Vega se fait trancher en deux et on se dit adieux et on rentre sur Euphor.
Chaque scène, isolée, se déroule comme un épisode typique de Goldorak. L'impression de débâcle, vient du fait que c'est tellement mal dessiné que l'art ne provoque aucune émotion. Pas un seul visage, beau, triste, apeuré, pour faire passer quelque chose.
Et surtout, pas de temps perdu entre les scènes.
Je ne crois pas du tout que l'épisode est fait à la va vite. Au contraire, on timing est impeccable.
La frustration de la non destruction de Lune Noire existe chez ceux qui veulent de ce combat. Le timing le rendait possible, dans le temps que prend l'interminable combat contre les navettes qui est pour utiliser ce triple vaisseau peut inspirant.
Si, à 4, ils avaient attaqué la base, qu’aurait on vu? Goldorak, le Cosmorak tirer en rafale, peut être Actarus détruisant la tour. Le Cosmorak n'est qu'un one shot, il ne permet aucun assemblage avec Goldorak.
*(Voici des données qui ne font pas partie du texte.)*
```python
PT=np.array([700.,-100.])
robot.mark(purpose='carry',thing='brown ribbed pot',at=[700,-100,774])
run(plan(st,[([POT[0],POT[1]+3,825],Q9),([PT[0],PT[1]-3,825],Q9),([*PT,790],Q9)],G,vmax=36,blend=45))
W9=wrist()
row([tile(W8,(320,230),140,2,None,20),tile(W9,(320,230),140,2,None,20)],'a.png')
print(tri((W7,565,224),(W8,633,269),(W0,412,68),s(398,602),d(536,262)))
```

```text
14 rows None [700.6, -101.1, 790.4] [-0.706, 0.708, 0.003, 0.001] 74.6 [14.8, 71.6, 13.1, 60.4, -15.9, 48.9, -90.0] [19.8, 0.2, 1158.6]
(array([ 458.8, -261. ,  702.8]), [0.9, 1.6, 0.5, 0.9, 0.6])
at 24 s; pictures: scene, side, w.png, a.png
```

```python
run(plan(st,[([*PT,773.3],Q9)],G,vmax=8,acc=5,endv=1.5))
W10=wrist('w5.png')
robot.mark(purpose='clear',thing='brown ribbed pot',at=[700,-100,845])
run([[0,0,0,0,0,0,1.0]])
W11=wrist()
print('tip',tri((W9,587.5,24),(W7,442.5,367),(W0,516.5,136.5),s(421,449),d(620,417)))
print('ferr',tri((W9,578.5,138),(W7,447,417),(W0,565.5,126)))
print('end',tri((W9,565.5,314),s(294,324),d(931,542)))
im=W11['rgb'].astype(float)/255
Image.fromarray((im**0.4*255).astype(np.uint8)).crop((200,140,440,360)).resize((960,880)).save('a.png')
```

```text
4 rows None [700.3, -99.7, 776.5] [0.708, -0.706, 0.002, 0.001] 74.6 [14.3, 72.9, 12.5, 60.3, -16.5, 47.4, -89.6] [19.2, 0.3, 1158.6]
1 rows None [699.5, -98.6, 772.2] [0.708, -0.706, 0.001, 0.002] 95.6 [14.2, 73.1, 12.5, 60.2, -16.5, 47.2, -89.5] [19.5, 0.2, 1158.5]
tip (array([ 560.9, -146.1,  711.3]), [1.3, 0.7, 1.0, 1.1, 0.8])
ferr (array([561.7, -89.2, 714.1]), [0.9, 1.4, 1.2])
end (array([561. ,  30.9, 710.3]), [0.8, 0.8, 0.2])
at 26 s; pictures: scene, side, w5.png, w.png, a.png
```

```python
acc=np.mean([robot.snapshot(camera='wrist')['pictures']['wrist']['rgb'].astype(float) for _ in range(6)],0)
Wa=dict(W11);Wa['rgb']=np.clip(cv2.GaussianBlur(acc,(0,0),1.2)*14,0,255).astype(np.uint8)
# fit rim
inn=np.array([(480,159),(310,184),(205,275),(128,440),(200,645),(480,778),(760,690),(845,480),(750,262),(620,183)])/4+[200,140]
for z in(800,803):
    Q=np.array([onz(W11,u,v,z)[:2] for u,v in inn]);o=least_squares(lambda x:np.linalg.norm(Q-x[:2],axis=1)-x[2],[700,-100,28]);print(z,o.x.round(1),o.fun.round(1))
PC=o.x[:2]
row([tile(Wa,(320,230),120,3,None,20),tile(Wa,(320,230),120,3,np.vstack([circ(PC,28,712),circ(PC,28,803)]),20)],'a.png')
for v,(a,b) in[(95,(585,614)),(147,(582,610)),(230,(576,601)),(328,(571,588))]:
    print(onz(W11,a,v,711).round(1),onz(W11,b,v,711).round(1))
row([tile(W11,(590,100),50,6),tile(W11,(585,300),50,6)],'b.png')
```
Il na donc été fait que pour cet épisode.
La Lune Noire n'a pas de défenses connues. On s'en est rendu compte grace à Titios.
Alors Vega serait mort dans sa base? Il s'enfuit et se fait buter? Ca ne tient pas compte de sa personnalité.
Dans l'épisode 73, il voulait déjà se battre et Minas l'en a empêché. Là, il se retrouve acculé et il a beau s'aveugler de sa puissance, il sait qu'il n'a plus que des navettes, plus d'armes, plus d'énergie, rien pour tenir son Empire (qui n'existe d'ailleurs pas), donc c'est la fuite en avant. Une fois la Lune Noire détruite c'est tout ou rien.
Au niveau du scénario, je ne vois aucun problème, aucune indication de manipulation. C'est juste une question de sensibilité.
Donc, mon jugement, c'est que l'épisode est raté parce qu'il est laid et qu'il ne laisse pas s'installer le temps de la dramaturgie. Il n'y a pas de scènes poignantes, il n'y a pas de suspens. Excepté quand même, la scène de l'agression de Vega.
Ce sont les même défauts que le 53 et le 67 que pourtant j'aime beaucoup.
Alors il est raté parce que c'est la fin.